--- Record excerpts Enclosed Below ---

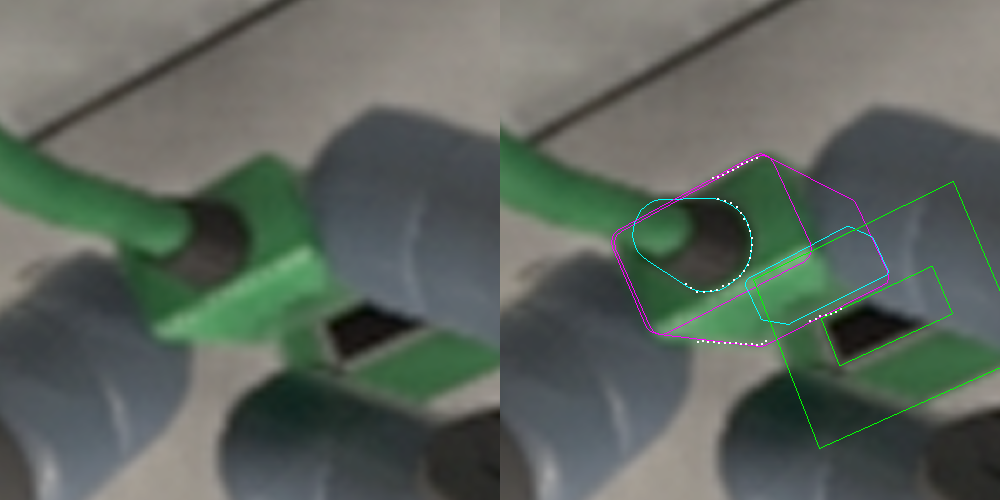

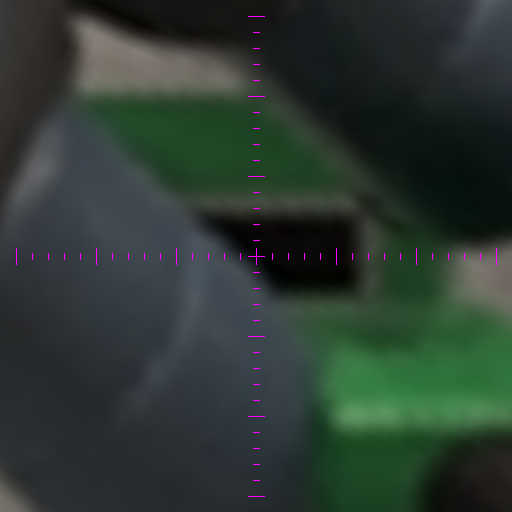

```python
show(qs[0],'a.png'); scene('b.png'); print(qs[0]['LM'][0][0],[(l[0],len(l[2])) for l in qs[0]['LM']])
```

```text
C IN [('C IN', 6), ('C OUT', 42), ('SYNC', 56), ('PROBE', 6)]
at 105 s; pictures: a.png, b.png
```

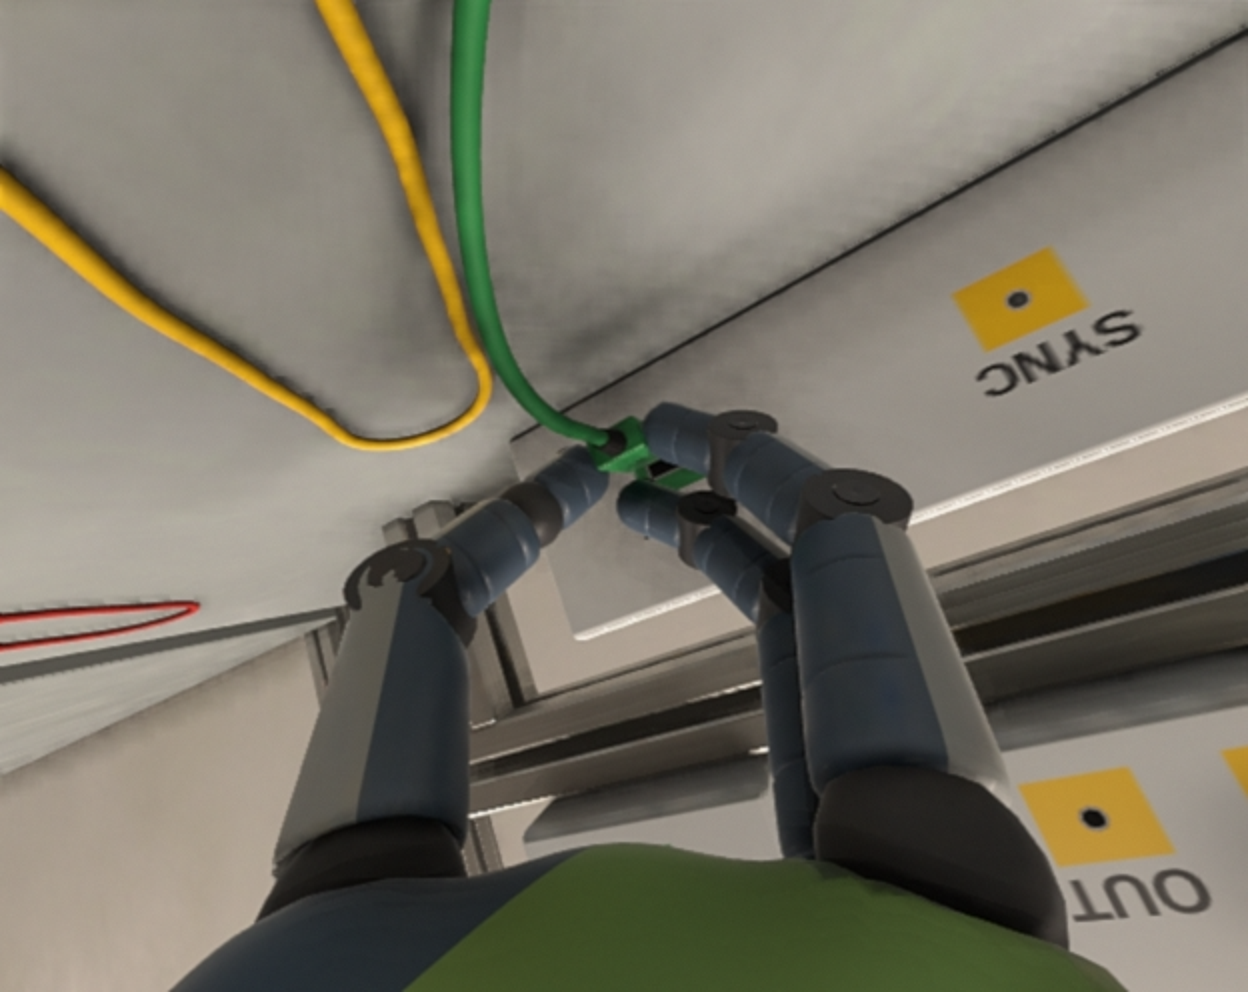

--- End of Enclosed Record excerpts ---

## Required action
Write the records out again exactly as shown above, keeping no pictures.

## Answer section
```python
show(qs[0],'a.png'); scene('b.png'); print(qs[0]['LM'][0][0],[(l[0],len(l[2])) for l in qs[0]['LM']])
```

```text
C IN [('C IN', 6), ('C OUT', 42), ('SYNC', 56), ('PROBE', 6)]
at 105 s; pictures: a.png, b.png
```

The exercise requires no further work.